Fisioterapi: Pengertian, Ruang Lingkup dan Wewenang

Fisioterapi: Pengertian, Ruang Lingkup dan Wewenang

Fisioterapi adalah pengetahuan yang menitikberatkan untuk menstabilkan atau memperbaiki masalah faedah alat gerak atau faedah fisik terganggu yang sehabis itu diikuti dengan sistem atau langkah terapi gerak.

Berdasarkan keputusan Menteri kebugaran Republik Indonesia No. 778 Tahun 2008 mengenai pedoman service Fisioterapi di fasilitas kesehatan, fisioterapi ialah suatu service kebugaran yang bertujuan untuk perseorangan dan atau golongan didalam upaya meluaskan, memelihara, dan memulihkan gerak dan faedah selama siklus kehidupan dengan mengenakan modalitas jasmani, agen fisik, mekanis, gerak, dan komunikasi. Fisioterapi dapat melatih pasien dengan olah raga eksklusif, penguluran dan beragam langkah dan menggunakan sebagian alat khusus untuk mengatasi permasalahan yang dihadapi pasien yang tidak dapat ditangani dengan latihan–latihan fisioterapi.

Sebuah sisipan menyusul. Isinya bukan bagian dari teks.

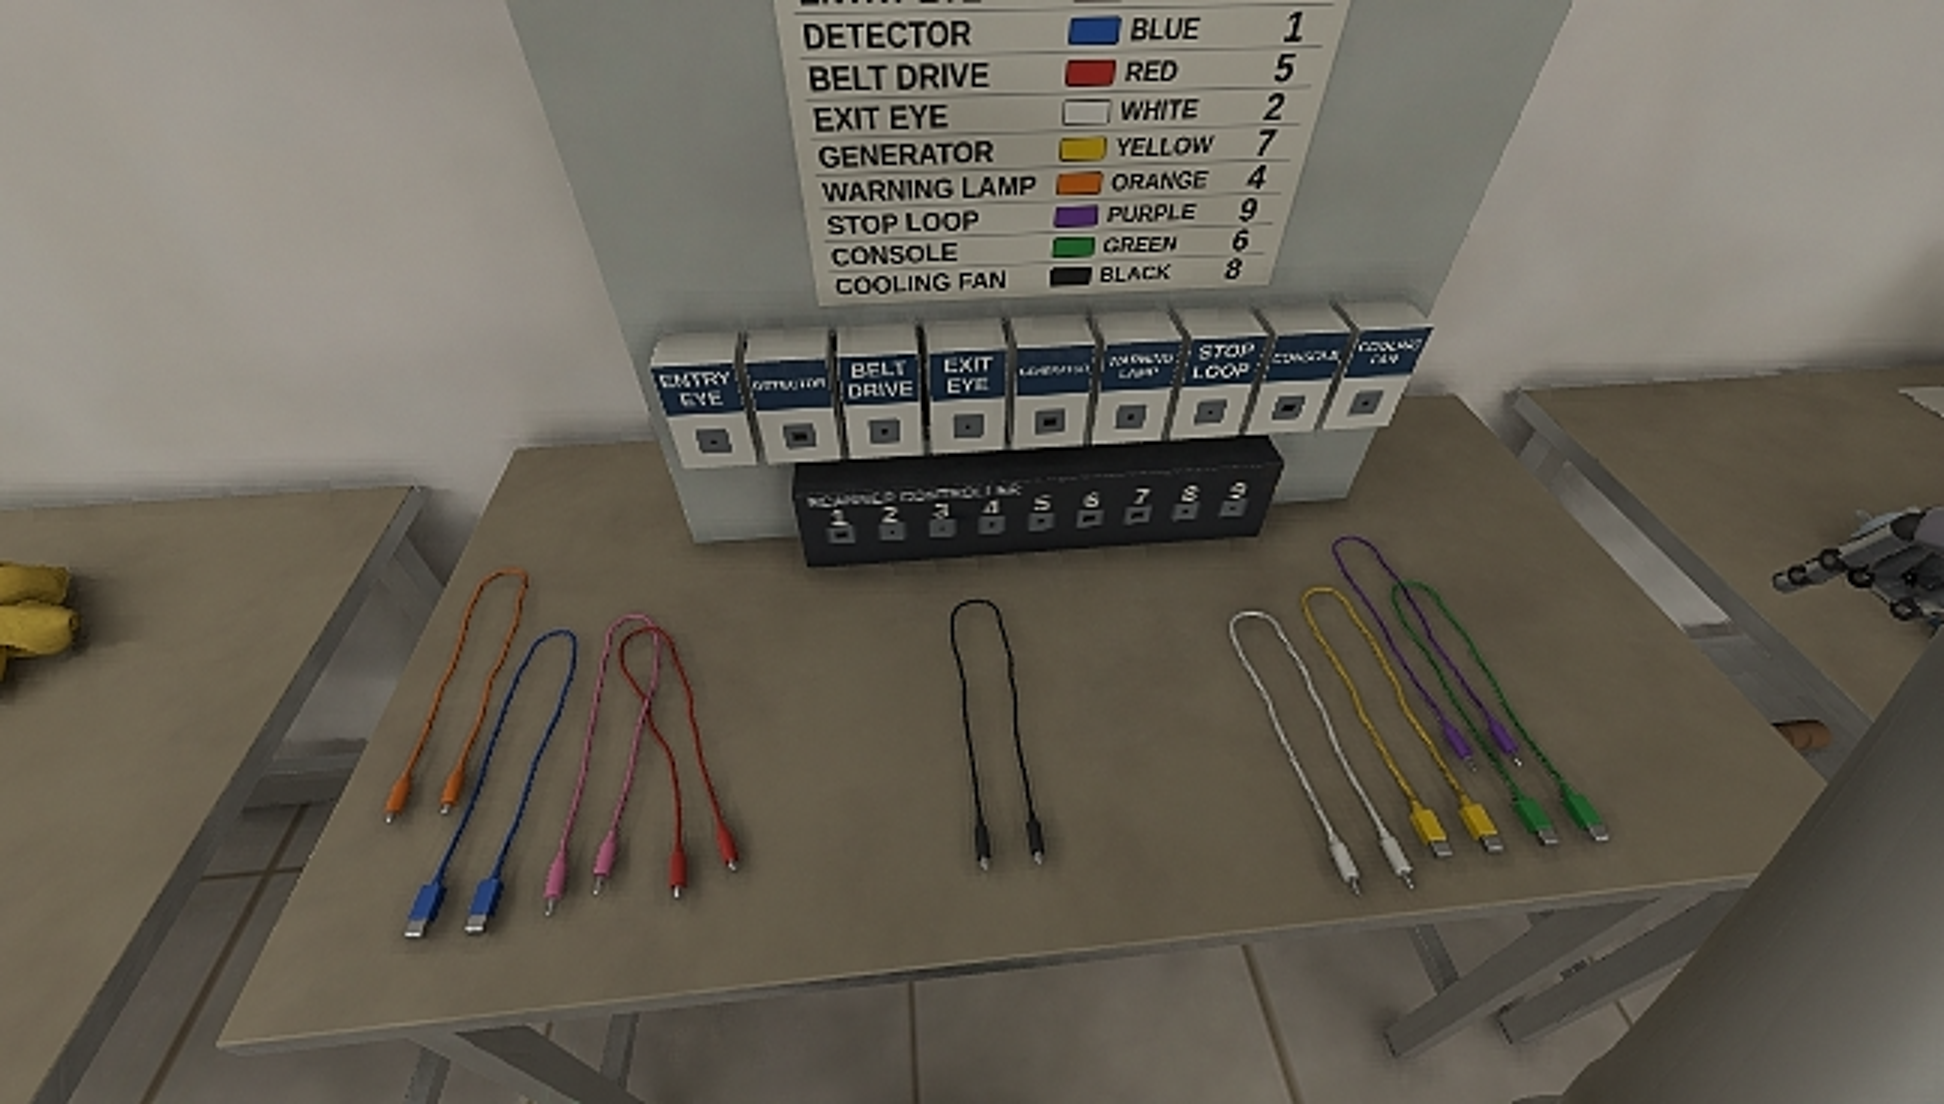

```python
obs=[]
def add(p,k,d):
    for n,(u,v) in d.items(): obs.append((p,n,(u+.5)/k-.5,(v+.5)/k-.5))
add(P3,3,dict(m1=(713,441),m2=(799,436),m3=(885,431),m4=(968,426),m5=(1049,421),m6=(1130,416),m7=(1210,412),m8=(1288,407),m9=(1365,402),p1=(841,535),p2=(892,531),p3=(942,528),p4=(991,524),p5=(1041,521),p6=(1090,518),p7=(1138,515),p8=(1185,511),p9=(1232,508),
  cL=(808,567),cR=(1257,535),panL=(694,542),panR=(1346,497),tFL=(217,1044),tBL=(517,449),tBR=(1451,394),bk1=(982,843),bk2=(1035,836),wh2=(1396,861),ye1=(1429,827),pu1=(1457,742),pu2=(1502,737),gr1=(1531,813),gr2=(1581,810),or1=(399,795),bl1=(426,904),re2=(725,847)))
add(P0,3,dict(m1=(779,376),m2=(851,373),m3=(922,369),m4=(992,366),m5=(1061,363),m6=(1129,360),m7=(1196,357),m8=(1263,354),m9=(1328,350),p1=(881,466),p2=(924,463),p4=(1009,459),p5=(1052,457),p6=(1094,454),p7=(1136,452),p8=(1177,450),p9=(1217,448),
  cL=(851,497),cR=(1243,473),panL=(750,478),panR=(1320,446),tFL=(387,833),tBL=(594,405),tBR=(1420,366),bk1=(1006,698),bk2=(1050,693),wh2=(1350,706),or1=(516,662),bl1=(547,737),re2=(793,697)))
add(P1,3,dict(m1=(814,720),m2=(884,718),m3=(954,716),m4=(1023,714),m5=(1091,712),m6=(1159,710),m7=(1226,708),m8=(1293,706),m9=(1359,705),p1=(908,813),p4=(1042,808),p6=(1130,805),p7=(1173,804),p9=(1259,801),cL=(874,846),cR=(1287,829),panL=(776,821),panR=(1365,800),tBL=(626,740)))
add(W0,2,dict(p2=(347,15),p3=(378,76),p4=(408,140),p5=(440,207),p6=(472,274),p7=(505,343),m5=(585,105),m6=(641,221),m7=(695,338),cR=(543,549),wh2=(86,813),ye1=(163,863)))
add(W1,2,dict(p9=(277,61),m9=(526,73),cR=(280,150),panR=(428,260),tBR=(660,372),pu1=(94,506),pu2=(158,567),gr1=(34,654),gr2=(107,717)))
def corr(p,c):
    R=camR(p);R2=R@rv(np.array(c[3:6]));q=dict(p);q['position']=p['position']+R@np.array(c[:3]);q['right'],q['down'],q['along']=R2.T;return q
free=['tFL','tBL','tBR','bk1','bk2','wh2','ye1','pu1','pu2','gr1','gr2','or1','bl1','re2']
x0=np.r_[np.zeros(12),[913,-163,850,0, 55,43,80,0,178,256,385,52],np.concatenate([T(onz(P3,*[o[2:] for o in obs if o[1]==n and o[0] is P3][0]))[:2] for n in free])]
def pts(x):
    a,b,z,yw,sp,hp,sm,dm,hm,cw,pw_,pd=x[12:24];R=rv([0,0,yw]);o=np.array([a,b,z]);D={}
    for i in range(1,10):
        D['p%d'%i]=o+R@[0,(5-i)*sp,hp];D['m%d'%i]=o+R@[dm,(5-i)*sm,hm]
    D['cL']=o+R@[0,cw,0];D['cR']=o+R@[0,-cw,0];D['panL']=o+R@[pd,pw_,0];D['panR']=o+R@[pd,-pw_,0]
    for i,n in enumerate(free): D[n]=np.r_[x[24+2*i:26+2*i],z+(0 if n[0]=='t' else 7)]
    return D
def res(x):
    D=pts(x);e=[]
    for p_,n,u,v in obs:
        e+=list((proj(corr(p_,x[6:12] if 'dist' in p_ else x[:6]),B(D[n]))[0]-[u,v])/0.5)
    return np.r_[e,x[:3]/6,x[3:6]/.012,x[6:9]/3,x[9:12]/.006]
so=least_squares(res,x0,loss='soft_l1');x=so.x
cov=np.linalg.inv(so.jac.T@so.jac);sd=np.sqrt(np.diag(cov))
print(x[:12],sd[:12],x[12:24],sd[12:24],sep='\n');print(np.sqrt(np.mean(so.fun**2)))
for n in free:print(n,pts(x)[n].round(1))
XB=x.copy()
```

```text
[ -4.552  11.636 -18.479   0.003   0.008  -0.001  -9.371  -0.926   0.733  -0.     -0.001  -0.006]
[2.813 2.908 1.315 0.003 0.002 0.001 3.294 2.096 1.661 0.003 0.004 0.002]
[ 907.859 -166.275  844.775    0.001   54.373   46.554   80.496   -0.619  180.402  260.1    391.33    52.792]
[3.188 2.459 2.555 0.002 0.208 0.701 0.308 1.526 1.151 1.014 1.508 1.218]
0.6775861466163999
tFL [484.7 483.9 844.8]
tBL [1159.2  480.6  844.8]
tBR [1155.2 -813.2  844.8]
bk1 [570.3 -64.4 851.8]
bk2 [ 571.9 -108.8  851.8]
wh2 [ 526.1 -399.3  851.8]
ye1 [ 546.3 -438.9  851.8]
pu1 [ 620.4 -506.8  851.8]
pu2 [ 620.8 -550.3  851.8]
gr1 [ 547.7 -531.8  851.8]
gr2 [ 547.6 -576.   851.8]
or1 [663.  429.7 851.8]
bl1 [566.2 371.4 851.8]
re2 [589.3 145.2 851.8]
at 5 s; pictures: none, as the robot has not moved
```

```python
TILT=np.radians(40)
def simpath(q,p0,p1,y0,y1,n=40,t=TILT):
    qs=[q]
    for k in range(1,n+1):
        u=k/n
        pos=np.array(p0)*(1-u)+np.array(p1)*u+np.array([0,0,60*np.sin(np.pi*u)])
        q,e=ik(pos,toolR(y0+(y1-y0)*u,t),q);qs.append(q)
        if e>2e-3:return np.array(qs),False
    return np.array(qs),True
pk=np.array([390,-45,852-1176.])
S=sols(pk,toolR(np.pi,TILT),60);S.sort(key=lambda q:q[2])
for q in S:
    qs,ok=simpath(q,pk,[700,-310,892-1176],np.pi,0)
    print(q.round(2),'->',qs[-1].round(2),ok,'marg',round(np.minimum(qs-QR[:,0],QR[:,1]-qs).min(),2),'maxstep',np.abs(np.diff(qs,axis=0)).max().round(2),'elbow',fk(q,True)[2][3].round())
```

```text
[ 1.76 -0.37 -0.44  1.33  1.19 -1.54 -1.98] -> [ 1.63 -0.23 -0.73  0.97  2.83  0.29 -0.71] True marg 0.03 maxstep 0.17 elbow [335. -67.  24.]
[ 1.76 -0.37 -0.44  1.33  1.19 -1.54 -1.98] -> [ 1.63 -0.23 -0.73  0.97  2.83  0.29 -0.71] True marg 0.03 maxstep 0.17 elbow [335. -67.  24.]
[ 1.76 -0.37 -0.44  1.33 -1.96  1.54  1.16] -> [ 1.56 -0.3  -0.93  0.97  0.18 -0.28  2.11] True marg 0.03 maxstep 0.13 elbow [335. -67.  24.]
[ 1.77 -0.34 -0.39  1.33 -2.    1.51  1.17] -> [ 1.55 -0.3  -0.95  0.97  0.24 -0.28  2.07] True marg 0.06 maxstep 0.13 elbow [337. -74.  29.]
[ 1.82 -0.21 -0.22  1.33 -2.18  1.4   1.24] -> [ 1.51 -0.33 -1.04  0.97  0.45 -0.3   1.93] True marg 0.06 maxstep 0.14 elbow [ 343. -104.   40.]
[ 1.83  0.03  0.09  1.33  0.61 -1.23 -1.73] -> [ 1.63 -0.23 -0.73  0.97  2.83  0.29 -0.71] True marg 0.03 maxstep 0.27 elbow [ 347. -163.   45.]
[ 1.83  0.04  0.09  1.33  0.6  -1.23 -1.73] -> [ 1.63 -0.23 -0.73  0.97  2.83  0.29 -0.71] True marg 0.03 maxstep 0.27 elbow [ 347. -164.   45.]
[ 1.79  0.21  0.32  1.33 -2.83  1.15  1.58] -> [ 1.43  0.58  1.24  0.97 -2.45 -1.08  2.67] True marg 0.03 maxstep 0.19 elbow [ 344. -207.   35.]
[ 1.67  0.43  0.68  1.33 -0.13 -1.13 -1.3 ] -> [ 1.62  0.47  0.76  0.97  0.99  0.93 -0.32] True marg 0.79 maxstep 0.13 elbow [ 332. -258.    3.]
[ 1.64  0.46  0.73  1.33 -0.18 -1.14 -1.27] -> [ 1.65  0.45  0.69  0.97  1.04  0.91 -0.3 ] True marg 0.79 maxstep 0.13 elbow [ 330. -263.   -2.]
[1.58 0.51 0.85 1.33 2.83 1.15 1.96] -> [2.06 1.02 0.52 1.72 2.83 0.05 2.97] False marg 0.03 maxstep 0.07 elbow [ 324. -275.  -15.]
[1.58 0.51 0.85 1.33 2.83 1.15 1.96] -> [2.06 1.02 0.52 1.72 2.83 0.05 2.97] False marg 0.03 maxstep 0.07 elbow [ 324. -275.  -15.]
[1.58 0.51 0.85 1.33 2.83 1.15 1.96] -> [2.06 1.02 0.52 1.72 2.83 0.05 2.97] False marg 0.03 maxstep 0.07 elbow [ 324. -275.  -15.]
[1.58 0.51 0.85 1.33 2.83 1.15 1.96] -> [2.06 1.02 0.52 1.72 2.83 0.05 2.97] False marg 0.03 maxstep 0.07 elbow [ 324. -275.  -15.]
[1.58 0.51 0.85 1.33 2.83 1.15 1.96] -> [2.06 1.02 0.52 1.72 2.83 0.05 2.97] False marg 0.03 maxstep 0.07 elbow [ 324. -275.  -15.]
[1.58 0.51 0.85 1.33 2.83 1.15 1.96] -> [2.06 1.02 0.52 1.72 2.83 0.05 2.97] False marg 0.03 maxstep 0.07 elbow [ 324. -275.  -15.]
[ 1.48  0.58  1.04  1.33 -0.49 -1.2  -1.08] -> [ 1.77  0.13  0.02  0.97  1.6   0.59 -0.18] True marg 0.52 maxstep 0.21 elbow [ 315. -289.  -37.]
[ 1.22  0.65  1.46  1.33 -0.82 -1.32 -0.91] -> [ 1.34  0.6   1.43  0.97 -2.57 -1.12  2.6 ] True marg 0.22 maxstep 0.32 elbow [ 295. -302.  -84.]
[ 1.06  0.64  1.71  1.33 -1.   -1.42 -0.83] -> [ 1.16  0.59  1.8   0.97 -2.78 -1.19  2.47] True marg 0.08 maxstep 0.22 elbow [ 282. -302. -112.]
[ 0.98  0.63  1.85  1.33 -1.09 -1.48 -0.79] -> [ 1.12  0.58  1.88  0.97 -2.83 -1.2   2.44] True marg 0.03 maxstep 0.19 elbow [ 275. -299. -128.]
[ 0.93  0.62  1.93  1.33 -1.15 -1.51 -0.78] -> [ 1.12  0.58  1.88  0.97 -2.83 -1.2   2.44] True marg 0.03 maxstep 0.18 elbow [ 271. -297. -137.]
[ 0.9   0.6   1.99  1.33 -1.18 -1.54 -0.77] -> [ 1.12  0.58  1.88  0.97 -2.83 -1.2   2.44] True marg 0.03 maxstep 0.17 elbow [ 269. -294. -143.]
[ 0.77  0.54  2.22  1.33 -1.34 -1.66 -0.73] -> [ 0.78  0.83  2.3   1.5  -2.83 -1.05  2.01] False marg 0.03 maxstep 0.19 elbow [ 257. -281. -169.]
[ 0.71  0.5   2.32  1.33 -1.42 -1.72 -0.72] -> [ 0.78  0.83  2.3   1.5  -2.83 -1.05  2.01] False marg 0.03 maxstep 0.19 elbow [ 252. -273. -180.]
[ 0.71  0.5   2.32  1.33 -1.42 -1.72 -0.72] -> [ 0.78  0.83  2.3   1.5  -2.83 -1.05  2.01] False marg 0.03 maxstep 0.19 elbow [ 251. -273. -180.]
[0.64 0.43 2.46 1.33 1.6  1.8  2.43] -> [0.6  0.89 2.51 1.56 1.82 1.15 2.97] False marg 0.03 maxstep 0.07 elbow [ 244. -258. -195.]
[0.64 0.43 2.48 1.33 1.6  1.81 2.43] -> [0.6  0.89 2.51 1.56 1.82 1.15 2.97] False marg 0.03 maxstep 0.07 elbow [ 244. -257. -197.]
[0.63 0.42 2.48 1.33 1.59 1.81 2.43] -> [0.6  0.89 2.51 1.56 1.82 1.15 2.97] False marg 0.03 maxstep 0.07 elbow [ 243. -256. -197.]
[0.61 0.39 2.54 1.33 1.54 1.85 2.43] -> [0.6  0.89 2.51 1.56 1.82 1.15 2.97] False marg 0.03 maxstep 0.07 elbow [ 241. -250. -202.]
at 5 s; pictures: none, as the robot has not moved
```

Orang yang melakukan service Fisioterapi dikenal Fisioterapis. Fisioterapis ialah seorang yang udah lulus pendidikan fisioterapi cocok dengan regulasi perundang-undangan yang sah.
Sudut pandang service Fisioterapi termasuk upaya peningkatan kesehatan, penghindaran penyakit, pemulihan dan pengobatan masalah sistem gerak dan faedah didalam rentang kehidupan dari praseminasi hingga kematian, yang terdiri dari upaya-upaya:

Peningkatan dan penghindaran (promotif dan preventif), service fisioterapi dapat dikerjakan terhadap pusat kebugaran, pusat kebugaran kerja, sekolah, kantor, pusat panti usia lanjut, pusat olah raga, kawasan kerja atau pabrik dan terhadap pusat-pusat service umum.
Pemulihan dan pengobatan (Kuratif dan Rehabilitatif), service fisioterapi dapat dikerjakan terhadap rumah sakit, rumah perawatan, panti asuhan, pusat rehabilitasi, lokasi praktik, klinik eksklusif, klinik rawat jalan, puskesmas, rumah area tinggal, pusat pendidikan dan riset.
Menurut area lingkup service fisioterapi dan tuntutan permintaan masyarakat, dibagi menjadi:
a. Fisioterapi kebugaran perempuan
b. Fisioterapi Tumbuh kembang Anak
c. Fisioterapi kebugaran dan keselamatan kerja
d. Fisioterapi usia Lanjut
e. Fisioterapi olah raga
f. Fisioterapi kebugaran masyarakat
g. Fisioterapi service Medik: ekspansi service fisioterapi service medik dilandasi terhadap perincian kasus kebugaran penderita, layaknya fisioterapi Muskuloskeletal (pemulihan dan pengobatan masalah anggota gerak badan terdiri dari otot, tulang, sendi, jaringan ikat), Fisioterapi Kardiovaskulopulmonal (pemulihan dan pengobatan terhadap masalah jantung, pembuluh darah, dan paru), Fisioterapi Neuromuskular (pemulihan dan pengobatan terhadap masalah sistem saraf sentral dan sistem saraf tepi), Fisioterapi Integument (pemulihan dan pengobatan terhadap keburukan jasmani dan kulit).

Fisioterapi didalam menggerakkan praktik fisioterapi berhak untuk melaksanakan:
a. Asesment Fisioterapi;
b. dianosis Fisioterapi;
c. perencanaan Fisioterapi;
d. intervensi Fisioterapi;
e. evaluasi atau re-evaluasi atau re-asesmen.

Fisioterapi dapat melakukan praktik Fisioterapi terhadap saranan kesehatan, praktik perseorangan dan atau berkelompok. Fisioterapi didalam melakukan praktik Fisioterapi dapat terima pasien atau pembeli dengan atau tanpa rujukan.

Ada beragam macam tingkatan pendidikan Fisioterapi di Indonesia kala ini ialah: D3, D4 dan S1+Pendidikan profesi, gelar pendidikan Fisioterapi di Indonesia ialah: D3 (A. Md. Ft atau A. Md. Fis), D4 (S. St. Ft) S1 (S. Ft atau S. Fis) dan gelar pendidikan profesi Fisioterapi dikenal dengan Fisioterapis (Ftr).